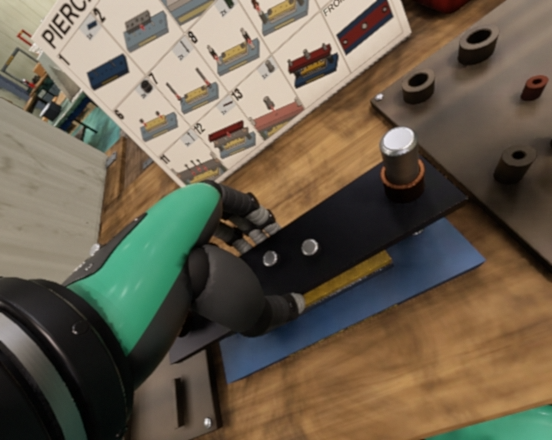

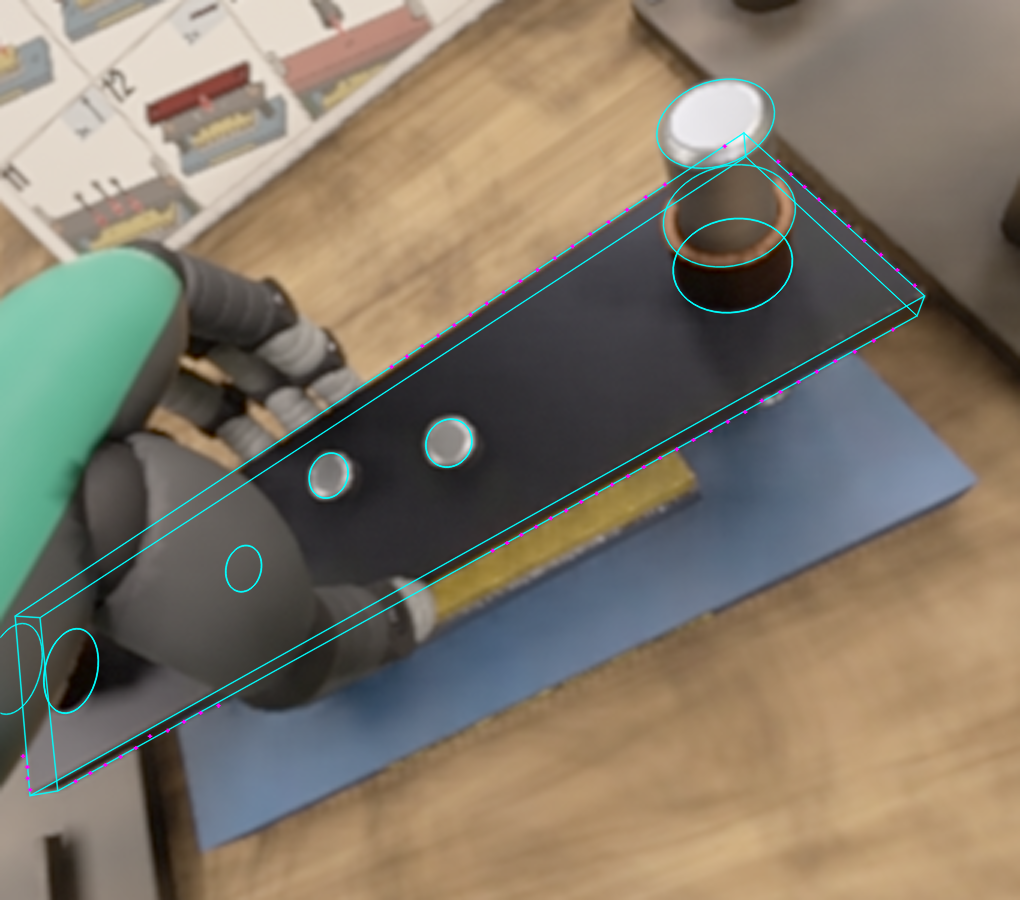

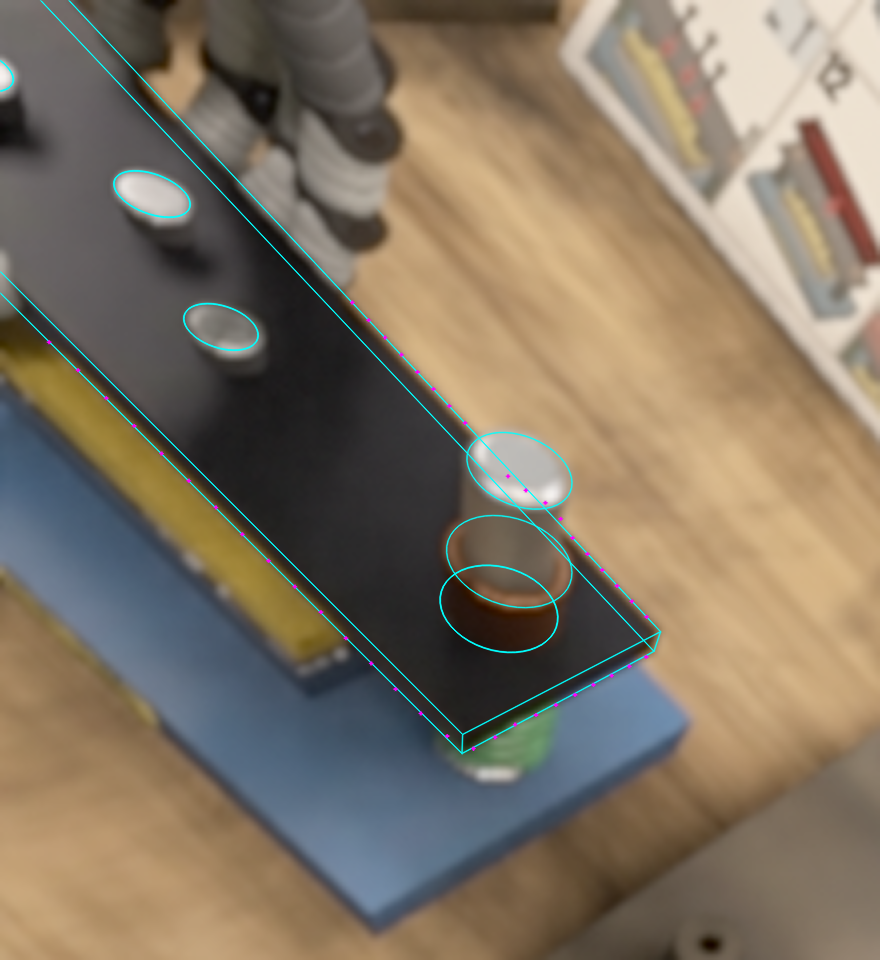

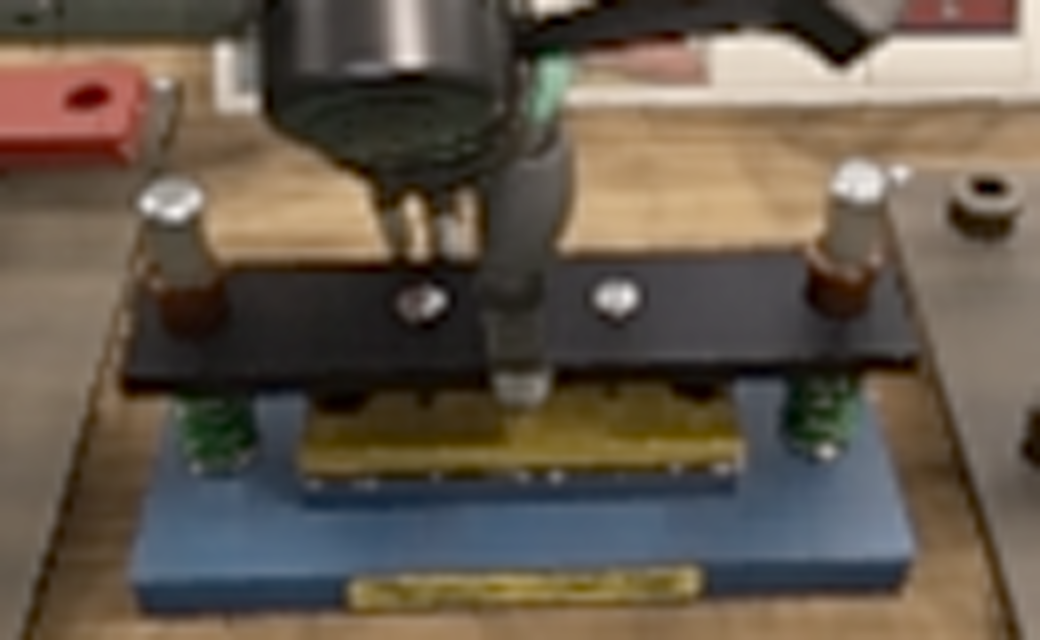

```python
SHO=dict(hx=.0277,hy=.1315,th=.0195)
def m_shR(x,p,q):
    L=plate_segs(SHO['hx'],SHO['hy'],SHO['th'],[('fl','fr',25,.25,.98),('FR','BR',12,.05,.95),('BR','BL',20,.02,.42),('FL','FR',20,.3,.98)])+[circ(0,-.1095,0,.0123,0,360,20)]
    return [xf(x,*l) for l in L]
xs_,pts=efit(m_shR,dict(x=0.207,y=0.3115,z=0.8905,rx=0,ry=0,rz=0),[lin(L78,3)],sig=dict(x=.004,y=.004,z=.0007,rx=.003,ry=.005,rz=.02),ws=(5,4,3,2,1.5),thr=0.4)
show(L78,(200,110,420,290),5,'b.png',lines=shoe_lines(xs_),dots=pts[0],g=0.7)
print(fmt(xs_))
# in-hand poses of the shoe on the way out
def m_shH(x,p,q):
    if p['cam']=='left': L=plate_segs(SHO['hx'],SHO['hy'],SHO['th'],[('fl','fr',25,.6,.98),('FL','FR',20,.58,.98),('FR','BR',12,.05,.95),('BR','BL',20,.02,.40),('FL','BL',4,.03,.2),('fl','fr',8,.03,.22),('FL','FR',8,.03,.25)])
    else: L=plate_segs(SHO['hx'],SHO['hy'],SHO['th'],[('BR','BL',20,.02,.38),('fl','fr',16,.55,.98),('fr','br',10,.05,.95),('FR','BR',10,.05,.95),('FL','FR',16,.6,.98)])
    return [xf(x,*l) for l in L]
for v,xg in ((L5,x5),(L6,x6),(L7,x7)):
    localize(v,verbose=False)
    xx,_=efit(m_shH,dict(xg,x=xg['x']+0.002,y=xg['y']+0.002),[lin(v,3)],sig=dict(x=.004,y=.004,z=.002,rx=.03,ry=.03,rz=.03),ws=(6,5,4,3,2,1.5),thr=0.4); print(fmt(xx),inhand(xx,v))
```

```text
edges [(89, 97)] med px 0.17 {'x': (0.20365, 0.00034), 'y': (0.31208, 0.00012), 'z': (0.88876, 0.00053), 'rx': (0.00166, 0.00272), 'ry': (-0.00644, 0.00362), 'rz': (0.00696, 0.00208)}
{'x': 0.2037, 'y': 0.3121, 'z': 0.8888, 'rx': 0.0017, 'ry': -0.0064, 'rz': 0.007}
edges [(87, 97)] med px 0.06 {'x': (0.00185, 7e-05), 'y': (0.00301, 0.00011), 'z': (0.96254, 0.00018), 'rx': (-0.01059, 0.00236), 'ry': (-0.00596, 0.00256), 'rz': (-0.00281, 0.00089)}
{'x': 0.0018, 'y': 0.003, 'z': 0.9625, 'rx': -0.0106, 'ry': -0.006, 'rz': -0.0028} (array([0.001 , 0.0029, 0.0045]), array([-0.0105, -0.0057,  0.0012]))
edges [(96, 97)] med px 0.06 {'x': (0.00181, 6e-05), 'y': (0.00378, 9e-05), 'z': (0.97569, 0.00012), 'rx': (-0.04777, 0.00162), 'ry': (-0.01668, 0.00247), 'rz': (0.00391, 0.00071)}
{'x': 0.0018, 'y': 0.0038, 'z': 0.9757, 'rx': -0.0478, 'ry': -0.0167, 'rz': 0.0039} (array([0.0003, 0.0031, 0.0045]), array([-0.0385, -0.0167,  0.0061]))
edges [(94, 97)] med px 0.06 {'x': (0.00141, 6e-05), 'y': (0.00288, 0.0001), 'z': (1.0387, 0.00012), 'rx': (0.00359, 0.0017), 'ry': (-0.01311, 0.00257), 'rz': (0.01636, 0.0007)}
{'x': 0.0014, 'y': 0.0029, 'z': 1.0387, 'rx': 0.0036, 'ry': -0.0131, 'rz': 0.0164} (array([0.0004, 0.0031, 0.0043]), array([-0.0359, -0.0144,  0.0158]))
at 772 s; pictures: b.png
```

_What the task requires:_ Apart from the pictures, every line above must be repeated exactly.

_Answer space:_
```python
SHO=dict(hx=.0277,hy=.1315,th=.0195)
def m_shR(x,p,q):
    L=plate_segs(SHO['hx'],SHO['hy'],SHO['th'],[('fl','fr',25,.25,.98),('FR','BR',12,.05,.95),('BR','BL',20,.02,.42),('FL','FR',20,.3,.98)])+[circ(0,-.1095,0,.0123,0,360,20)]
    return [xf(x,*l) for l in L]
xs_,pts=efit(m_shR,dict(x=0.207,y=0.3115,z=0.8905,rx=0,ry=0,rz=0),[lin(L78,3)],sig=dict(x=.004,y=.004,z=.0007,rx=.003,ry=.005,rz=.02),ws=(5,4,3,2,1.5),thr=0.4)
show(L78,(200,110,420,290),5,'b.png',lines=shoe_lines(xs_),dots=pts[0],g=0.7)
print(fmt(xs_))
# in-hand poses of the shoe on the way out
def m_shH(x,p,q):
    if p['cam']=='left': L=plate_segs(SHO['hx'],SHO['hy'],SHO['th'],[('fl','fr',25,.6,.98),('FL','FR',20,.58,.98),('FR','BR',12,.05,.95),('BR','BL',20,.02,.40),('FL','BL',4,.03,.2),('fl','fr',8,.03,.22),('FL','FR',8,.03,.25)])
    else: L=plate_segs(SHO['hx'],SHO['hy'],SHO['th'],[('BR','BL',20,.02,.38),('fl','fr',16,.55,.98),('fr','br',10,.05,.95),('FR','BR',10,.05,.95),('FL','FR',16,.6,.98)])
    return [xf(x,*l) for l in L]
for v,xg in ((L5,x5),(L6,x6),(L7,x7)):
    localize(v,verbose=False)
    xx,_=efit(m_shH,dict(xg,x=xg['x']+0.002,y=xg['y']+0.002),[lin(v,3)],sig=dict(x=.004,y=.004,z=.002,rx=.03,ry=.03,rz=.03),ws=(6,5,4,3,2,1.5),thr=0.4); print(fmt(xx),inhand(xx,v))
```

```text
edges [(89, 97)] med px 0.17 {'x': (0.20365, 0.00034), 'y': (0.31208, 0.00012), 'z': (0.88876, 0.00053), 'rx': (0.00166, 0.00272), 'ry': (-0.00644, 0.00362), 'rz': (0.00696, 0.00208)}
{'x': 0.2037, 'y': 0.3121, 'z': 0.8888, 'rx': 0.0017, 'ry': -0.0064, 'rz': 0.007}
edges [(87, 97)] med px 0.06 {'x': (0.00185, 7e-05), 'y': (0.00301, 0.00011), 'z': (0.96254, 0.00018), 'rx': (-0.01059, 0.00236), 'ry': (-0.00596, 0.00256), 'rz': (-0.00281, 0.00089)}
{'x': 0.0018, 'y': 0.003, 'z': 0.9625, 'rx': -0.0106, 'ry': -0.006, 'rz': -0.0028} (array([0.001 , 0.0029, 0.0045]), array([-0.0105, -0.0057,  0.0012]))
edges [(96, 97)] med px 0.06 {'x': (0.00181, 6e-05), 'y': (0.00378, 9e-05), 'z': (0.97569, 0.00012), 'rx': (-0.04777, 0.00162), 'ry': (-0.01668, 0.00247), 'rz': (0.00391, 0.00071)}
{'x': 0.0018, 'y': 0.0038, 'z': 0.9757, 'rx': -0.0478, 'ry': -0.0167, 'rz': 0.0039} (array([0.0003, 0.0031, 0.0045]), array([-0.0385, -0.0167,  0.0061]))
edges [(94, 97)] med px 0.06 {'x': (0.00141, 6e-05), 'y': (0.00288, 0.0001), 'z': (1.0387, 0.00012), 'rx': (0.00359, 0.0017), 'ry': (-0.01311, 0.00257), 'rz': (0.01636, 0.0007)}
{'x': 0.0014, 'y': 0.0029, 'z': 1.0387, 'rx': 0.0036, 'ry': -0.0131, 'rz': 0.0164} (array([0.0004, 0.0031, 0.0043]), array([-0.0359, -0.0144,  0.0158]))
at 772 s; pictures: b.png
```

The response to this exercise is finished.